The scary part for me is when I started debugging this with a breakpoint before the DispatchQueue.main.async call it functioned as desired. So in desperation after hours of research and debugging, I introduced a tenth of a second usleep before the DispatchQueue.main.async call. With the usleep the problem no longer occurred. But I know that a sleep is not the correct solution, so hopefully I can explain everything fully here for some help.

Here's the flow of the logic:

  1. The user is in the first tab controller and makes a change which will force the second tab controller to recalculate (via a "dirty" flag variable held in the tab controller).
  2. The user hits the second tab, which activates this in the UITabController:
   func tabBarController(_ tabBarController: UITabBarController, didSelect viewController: UIViewController) {
      let controllerIndex = tabBarController.selectedIndex
      if controllerIndex == 1 {
         if let controller = tabBarController.viewControllers?[1] as?
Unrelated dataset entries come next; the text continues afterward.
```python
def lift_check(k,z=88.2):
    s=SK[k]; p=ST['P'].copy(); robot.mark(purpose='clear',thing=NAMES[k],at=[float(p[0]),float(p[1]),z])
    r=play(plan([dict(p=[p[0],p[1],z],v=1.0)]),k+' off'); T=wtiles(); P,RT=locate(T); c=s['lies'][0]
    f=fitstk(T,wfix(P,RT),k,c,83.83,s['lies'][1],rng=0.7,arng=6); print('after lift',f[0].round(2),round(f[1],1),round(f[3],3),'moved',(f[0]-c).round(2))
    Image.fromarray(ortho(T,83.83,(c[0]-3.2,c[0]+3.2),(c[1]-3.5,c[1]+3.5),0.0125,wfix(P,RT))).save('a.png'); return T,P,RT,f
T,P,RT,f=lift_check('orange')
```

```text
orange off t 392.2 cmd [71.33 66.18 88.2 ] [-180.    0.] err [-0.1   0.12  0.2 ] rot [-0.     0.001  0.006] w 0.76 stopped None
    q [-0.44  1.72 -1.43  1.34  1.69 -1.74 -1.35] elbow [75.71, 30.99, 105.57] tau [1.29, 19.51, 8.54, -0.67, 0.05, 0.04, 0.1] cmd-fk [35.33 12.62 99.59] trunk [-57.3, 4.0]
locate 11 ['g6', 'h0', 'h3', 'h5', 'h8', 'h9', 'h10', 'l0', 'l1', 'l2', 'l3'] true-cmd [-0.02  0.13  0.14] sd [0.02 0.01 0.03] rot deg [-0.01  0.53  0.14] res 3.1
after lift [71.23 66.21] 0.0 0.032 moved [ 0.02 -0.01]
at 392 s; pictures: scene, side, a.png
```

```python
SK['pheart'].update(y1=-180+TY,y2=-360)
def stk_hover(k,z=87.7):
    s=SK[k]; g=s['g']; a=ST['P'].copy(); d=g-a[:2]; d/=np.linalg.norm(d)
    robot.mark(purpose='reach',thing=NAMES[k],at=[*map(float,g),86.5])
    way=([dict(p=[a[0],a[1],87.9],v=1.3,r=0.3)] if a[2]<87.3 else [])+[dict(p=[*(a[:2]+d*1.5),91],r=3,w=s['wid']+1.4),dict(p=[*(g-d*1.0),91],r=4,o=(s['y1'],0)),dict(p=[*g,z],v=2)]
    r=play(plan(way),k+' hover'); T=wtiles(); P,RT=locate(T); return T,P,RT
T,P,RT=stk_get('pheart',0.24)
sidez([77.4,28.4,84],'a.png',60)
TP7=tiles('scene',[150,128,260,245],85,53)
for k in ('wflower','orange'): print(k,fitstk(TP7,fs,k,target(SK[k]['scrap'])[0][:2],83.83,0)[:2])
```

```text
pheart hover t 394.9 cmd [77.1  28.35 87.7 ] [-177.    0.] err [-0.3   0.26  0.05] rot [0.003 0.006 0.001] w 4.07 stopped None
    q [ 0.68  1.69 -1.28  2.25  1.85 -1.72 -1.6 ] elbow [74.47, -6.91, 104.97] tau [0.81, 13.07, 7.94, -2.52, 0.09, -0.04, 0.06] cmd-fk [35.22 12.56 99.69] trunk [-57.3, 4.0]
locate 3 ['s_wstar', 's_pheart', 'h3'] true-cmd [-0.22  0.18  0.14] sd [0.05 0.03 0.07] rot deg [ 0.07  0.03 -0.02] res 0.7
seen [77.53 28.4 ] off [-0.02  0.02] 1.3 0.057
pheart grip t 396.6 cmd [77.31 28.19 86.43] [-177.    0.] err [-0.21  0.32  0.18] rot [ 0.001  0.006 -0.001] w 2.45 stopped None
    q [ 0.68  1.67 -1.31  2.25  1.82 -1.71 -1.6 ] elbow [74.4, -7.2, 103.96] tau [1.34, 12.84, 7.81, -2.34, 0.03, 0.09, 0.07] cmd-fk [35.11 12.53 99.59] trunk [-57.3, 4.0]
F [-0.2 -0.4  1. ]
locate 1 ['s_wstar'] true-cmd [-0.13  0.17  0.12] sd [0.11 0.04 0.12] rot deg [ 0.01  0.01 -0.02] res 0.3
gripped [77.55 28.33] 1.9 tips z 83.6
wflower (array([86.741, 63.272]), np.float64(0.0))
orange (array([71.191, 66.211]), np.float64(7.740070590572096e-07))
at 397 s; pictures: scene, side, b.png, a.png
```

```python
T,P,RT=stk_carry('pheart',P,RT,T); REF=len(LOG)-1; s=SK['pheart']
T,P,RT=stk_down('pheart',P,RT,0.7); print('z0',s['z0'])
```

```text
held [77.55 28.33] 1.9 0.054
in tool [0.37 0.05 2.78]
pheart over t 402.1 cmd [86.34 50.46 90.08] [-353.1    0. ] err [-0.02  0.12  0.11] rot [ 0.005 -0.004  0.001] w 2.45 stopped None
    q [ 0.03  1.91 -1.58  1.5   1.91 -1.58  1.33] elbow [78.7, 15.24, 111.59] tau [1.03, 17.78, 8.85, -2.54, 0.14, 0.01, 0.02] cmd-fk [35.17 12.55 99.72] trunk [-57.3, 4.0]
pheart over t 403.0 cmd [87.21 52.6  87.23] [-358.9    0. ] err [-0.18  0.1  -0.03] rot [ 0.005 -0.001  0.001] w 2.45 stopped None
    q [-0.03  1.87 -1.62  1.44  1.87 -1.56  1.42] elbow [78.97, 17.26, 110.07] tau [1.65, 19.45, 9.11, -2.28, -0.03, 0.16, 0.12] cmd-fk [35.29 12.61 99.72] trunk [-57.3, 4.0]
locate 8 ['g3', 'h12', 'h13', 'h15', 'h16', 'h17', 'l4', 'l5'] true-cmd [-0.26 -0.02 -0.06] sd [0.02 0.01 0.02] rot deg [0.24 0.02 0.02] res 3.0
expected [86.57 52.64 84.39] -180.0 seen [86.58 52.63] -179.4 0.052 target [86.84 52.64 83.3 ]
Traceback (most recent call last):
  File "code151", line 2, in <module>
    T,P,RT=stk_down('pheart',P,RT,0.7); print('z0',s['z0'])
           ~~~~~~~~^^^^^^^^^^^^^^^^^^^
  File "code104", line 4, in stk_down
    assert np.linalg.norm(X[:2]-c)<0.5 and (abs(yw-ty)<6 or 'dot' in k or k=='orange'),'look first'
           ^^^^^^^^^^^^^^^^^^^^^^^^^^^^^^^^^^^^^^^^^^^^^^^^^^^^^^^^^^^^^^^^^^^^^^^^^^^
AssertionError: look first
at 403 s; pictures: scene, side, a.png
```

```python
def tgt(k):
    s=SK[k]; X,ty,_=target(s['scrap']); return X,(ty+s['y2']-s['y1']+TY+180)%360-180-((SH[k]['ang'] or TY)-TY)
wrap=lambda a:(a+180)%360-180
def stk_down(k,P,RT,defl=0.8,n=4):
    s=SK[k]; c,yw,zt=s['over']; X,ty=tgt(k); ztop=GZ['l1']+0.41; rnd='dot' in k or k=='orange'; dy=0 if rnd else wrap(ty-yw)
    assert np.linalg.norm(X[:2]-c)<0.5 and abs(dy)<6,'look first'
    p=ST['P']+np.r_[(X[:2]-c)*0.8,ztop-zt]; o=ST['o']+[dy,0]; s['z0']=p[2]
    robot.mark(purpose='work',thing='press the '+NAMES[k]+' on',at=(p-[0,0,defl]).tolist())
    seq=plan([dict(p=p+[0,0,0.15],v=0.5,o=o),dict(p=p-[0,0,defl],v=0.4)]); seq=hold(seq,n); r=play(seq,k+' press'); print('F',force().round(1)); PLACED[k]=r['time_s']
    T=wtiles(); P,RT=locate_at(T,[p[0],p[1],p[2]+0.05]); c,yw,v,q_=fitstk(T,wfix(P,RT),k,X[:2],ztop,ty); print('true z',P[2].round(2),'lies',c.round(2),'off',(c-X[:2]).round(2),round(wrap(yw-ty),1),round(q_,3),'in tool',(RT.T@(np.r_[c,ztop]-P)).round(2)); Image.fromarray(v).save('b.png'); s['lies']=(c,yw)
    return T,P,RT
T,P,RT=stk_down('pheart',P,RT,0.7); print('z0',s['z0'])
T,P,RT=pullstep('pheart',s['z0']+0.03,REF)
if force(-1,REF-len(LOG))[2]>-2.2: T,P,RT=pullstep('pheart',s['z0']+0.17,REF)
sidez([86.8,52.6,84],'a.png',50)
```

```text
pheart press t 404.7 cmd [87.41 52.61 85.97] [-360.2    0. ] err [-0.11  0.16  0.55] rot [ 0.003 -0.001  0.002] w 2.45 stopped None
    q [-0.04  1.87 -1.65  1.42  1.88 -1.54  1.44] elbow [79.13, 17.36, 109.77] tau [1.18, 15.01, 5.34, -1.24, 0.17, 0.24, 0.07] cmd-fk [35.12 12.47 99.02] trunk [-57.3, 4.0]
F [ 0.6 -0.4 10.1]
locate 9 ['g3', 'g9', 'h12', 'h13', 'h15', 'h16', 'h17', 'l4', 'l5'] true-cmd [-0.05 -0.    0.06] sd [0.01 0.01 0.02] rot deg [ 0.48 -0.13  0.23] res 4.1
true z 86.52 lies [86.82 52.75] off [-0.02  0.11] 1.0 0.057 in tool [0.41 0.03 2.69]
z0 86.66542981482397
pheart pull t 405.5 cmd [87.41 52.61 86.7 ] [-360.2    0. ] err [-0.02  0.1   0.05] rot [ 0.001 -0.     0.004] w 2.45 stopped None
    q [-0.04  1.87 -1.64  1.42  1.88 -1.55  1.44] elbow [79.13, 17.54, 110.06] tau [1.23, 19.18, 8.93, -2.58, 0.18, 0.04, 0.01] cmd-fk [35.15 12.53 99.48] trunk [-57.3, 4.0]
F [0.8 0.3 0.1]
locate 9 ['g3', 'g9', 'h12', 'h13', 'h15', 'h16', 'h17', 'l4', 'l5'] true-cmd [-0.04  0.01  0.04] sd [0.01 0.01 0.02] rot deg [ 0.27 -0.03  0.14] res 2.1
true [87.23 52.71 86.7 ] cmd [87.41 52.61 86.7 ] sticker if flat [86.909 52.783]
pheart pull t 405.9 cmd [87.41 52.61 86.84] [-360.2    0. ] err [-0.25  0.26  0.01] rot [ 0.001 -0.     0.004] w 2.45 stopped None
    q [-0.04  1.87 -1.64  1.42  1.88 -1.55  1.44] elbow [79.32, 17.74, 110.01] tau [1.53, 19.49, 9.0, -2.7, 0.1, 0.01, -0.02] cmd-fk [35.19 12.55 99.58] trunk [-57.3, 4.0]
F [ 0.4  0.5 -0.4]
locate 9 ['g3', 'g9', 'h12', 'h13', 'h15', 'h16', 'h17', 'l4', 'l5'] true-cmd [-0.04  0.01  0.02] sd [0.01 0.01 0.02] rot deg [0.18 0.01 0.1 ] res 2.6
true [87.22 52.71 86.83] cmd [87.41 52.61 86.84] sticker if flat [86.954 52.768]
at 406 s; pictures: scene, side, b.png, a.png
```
SecondViewController {
            if dirty {
               controller.refreshAll()
            }
         }
      }
   }
  1. Since dirty is true, refreshAll() is called for the secondController and its implementation is this:
   func refreshAll() {
      showActivityIndicator()
      // WHAT?!?!  This usleep call makes the display of the spinner work on real devices (not needed on simulator)
      usleep(100000) // One tenth of a second
      DispatchQueue.main.async {
         // Load new data
         self.details = self.calculateDetails()
         // Display new data
         self.detailTableView.reloadData()
         // Clean up the activityView
         DispatchQueue.main.async {
            self.activityView.removeFromSuperview()
         }
      }
   }
  1. showActivityIndicator() is implemented in the second view controller as such (activityView is a class property):
   func showActivityIndicator() {
      let avHeight = 50
      let avWidth = 160
      
      let activityLabel = UILabel(frame: CGRect(x: avHeight, y: 0, width: avWidth, height: avHeight))
      activityLabel.text = "Calculating"
      activityLabel.textColor = UIColor.white
      
      let activityIndicator = UIActivityIndicatorView(style: .medium)
      activityIndicator.frame = CGRect(x: 0, y: 0, width: avHeight, height: avHeight)
      activityIndicator.color = UIColor.white
      activityIndicator.startAnimating()
      
      activityView.frame = CGRect(x: view.frame.midX - CGFloat(avWidth/2), y: view.frame.midY - CGFloat(avHeight/2), width: CGFloat(avWidth), height: CGFloat(avHeight))
      activityView.layer.cornerRadius = 10
      activityView.layer.masksToBounds = true
      activityView.backgroundColor = UIColor.systemIndigo
      activityView.addSubview(activityIndicator)
      activityView.addSubview(activityLabel)

      view.addSubview(activityView)
   }

So in summary, the above code works as desired with the usleep call. Without the usleep call, calculations are done before the second tab view controller is displayed about 19 times out of 20 (1 in 20 times it does function as desired).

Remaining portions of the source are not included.